Laser welding
Introduction.
This site is dedicated to industrial laser technologies, namely laser welding. Nowadays all manufacturers are familiar with laser cutting; many companies possess various types of laser cutters; laser marking is becoming more popular. Laser welding, however, is mainly utilized for welding subminiature components in instrument making industry. For this reason, it is important to point out that a lot of works on development of technologies and equipment for industrial laser welding were widely carried out all over the world. These works were brought up to the level of designing real technologies along with performing a large number of trial weld joints with certification purposes; in some cases these technologies went through industrial implementation. Today, when manufacturing enterprises are faced with the fact of necessity to employ laser welding technologies, they should know that they do not have to bootstrap this technology or look for it in other countries. There are highly skilled technologists and scientists in Canada specialized in various aspects of laser welding technology.
In this article, we will not touch upon the issue of spot impulse laser welding which has been widely used in Canadian instrument-making industry for a long time. We will discuss the subject of butt-seam laser welding of thick metals – from 1 mm to 10 mm.
Physics of the process and types of laser welding
The process of laser welding consists of dissolution (melting) of metal induced by highly concentrated light energy. Laser emission is focused upon the surface of metal in the area of junction of two work-pieces. The emission is partially absorbed by metal heating it up to the temperature of dissolution and boiling. Although initial absorbing capacity of metals and alloys is low, it increases as the temperature grows. As boiling temperature is reached, layer of molten metal can be ejected by the back pressure of metal vapor stream resulting in formation of a cavity and further development of gas-vapor duct. In such circumstances laser emission is almost fully absorbed and in terms of thermal physics, the heat source has the pattern of line heat source. If the focused beam of emission moves along the junction, melting zone forms and the surfaces are welded. Unfortunately, there is a physical phenomenon that considerably complicates the process: this is plasma cloud that forms upon the surface of metal. More easily ionized metal vapor starts absorbing laser emission that results in formation of plasma flame jet.

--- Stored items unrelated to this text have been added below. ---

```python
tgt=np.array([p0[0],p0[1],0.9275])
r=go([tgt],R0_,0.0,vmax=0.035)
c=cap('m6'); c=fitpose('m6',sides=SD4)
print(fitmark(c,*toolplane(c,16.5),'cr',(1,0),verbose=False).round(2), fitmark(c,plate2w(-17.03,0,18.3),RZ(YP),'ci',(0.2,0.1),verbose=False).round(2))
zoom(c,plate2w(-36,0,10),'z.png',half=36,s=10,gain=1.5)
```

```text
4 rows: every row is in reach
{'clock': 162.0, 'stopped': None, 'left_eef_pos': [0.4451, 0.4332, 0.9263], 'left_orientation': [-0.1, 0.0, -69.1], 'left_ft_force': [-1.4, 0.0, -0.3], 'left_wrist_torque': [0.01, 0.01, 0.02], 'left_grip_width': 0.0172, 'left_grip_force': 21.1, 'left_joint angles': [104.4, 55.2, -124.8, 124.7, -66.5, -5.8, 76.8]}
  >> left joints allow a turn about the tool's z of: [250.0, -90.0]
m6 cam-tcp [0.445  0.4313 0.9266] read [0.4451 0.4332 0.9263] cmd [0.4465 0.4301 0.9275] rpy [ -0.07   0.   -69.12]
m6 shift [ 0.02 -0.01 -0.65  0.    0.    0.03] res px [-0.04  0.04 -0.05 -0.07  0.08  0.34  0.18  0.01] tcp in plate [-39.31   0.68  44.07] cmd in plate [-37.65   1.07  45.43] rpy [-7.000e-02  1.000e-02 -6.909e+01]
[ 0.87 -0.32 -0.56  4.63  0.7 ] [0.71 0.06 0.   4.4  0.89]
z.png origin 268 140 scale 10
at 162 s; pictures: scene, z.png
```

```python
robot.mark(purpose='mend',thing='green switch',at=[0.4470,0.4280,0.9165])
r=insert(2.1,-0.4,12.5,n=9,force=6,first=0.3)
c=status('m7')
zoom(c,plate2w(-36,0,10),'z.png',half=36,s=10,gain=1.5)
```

This jet may exert various impacts on the process: negative – by blocking transmission of a peace of beam energy onto the surface of metal and the melting canal or by scattering the beam through formation of a negative optical lens, or positive – due to indirect heating of metal surface at early stages when direct emission absorption is low.
In order to eliminate unfavorable effects of plasma flame jet, plasma-suppressing gas mixtures are used. In laser welding argon is used with these purposes since it can simultaneously protect the melted metal from oxidation. Since the speed of laser welding is quite high, it may be necessary to use gas protection in the tail piece as well as the other side of the weld. Pure argon can be used here too. When performed classically, laser welding needs neither adding materials nor fluxing agents. The welding process is easily controlled and is contact-free - as opposed to arc welding, there is no need to use specialized energy sources with drooping characteristic.
Classification of some processes of laser welding
It is important to imagine more or less complete spectrum of utilized modifications of the laser welding process by laser source type. The following main types of laser are developed for industrial use:
YAG – lasers are yttrium-aluminum garnet based solid-state lasers. They differ in pumping source (tube or diode). The lasers with diode pumping source are expensive and are not often used for welding purposes. The length of emission wave of these lasers is 1.06 micron – close infrared diapason. The emission power is up to 5-6 kilowatt. On the contrary, the lasers with tube pumping source are successfully utilized in production.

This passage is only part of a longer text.